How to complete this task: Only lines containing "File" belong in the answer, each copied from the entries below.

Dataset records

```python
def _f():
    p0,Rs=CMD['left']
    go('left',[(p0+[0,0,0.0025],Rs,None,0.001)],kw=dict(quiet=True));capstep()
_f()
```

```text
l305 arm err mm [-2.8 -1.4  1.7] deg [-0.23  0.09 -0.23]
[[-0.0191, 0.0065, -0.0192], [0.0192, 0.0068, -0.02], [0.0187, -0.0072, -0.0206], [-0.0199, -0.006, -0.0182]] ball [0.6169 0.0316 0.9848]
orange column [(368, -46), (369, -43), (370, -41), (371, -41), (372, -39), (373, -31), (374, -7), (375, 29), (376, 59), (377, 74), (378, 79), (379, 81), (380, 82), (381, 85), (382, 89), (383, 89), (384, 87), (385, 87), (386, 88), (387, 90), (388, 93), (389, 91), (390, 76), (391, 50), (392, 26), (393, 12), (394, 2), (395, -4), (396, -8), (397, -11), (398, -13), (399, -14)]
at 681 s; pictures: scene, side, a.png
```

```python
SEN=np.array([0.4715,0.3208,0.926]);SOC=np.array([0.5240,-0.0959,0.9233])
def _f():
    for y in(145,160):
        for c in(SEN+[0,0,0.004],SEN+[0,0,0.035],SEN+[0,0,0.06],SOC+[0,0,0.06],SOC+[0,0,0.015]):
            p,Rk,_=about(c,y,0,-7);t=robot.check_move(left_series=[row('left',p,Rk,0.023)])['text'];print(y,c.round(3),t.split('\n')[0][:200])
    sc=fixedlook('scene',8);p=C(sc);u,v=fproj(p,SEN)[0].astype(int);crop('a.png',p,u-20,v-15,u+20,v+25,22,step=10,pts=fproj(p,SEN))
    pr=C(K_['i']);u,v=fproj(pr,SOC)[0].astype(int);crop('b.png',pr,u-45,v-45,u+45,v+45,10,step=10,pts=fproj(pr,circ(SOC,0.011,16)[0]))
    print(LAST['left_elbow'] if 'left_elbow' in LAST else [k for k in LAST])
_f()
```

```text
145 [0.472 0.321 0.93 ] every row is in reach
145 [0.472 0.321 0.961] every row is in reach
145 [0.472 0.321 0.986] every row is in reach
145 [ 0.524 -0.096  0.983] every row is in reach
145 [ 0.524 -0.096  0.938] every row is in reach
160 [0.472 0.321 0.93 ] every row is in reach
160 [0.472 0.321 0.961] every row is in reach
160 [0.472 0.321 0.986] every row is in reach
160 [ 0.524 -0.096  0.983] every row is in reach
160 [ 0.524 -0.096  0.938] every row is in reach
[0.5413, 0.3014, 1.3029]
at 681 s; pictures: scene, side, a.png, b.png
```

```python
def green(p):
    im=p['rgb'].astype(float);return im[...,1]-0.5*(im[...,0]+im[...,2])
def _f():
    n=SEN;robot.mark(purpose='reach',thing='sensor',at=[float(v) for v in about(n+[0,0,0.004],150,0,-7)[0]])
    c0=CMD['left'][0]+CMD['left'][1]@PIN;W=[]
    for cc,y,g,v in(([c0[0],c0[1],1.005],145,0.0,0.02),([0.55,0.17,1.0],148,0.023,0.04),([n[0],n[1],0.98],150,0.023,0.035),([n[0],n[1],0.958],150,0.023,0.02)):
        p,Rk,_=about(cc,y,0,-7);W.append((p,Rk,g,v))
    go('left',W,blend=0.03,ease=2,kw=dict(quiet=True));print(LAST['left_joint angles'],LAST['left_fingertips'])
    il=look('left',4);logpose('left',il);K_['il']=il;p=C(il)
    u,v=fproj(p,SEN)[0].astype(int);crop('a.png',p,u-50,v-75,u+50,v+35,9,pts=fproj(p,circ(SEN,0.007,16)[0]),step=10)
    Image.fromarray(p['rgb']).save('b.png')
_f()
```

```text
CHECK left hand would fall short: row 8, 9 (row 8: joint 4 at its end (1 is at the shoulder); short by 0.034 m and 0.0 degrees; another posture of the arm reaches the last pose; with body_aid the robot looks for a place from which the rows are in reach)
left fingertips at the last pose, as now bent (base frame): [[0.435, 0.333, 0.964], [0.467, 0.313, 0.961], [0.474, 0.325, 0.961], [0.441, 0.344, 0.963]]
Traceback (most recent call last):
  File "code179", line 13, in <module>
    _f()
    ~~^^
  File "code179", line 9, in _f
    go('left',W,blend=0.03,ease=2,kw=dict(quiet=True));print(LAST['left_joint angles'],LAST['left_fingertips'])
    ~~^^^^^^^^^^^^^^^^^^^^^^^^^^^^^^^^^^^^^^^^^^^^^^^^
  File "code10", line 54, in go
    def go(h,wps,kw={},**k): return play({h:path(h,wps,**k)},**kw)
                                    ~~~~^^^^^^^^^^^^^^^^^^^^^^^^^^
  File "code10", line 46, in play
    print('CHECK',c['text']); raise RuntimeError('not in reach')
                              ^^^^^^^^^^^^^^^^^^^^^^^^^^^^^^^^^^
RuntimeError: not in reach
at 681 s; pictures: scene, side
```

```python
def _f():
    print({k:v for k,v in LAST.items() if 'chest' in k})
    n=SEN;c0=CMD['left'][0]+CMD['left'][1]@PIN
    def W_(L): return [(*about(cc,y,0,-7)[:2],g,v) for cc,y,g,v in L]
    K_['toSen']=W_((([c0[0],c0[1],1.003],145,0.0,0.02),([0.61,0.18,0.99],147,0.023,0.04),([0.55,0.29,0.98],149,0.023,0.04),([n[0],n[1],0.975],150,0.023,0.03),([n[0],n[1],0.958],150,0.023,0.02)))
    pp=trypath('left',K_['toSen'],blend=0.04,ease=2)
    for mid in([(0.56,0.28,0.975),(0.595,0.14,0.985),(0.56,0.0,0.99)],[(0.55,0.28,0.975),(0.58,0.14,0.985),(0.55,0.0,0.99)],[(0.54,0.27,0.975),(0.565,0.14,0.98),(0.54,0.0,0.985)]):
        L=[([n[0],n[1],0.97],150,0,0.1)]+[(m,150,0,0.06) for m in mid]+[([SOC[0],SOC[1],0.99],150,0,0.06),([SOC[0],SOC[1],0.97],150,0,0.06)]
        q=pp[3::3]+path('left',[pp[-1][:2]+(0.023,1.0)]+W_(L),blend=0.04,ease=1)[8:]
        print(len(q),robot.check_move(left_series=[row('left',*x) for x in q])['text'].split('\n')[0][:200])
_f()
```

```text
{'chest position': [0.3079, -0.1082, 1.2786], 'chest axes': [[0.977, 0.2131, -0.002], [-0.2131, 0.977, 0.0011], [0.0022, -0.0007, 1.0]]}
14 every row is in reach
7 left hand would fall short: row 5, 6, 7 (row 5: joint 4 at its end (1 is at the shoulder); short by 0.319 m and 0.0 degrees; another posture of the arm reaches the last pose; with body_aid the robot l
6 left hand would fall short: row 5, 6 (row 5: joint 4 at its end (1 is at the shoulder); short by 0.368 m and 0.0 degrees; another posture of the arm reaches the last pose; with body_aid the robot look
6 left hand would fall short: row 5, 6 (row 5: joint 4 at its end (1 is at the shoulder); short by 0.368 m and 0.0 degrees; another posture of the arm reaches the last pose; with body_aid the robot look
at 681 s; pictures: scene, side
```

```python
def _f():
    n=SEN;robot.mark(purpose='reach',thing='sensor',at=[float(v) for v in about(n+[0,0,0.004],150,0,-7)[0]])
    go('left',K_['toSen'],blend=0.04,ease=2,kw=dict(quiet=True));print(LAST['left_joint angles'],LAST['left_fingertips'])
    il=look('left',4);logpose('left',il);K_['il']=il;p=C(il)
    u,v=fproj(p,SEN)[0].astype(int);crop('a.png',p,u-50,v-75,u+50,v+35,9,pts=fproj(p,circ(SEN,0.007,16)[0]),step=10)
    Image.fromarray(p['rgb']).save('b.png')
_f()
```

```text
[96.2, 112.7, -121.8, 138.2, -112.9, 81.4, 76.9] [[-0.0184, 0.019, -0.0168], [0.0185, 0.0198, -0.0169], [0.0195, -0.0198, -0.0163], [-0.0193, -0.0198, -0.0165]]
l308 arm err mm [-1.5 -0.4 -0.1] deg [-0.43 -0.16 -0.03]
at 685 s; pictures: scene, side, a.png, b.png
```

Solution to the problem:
  File "code179", line 13, in <module>
  File "code179", line 9, in _f
  File "code10", line 54, in go
  File "code10", line 46, in play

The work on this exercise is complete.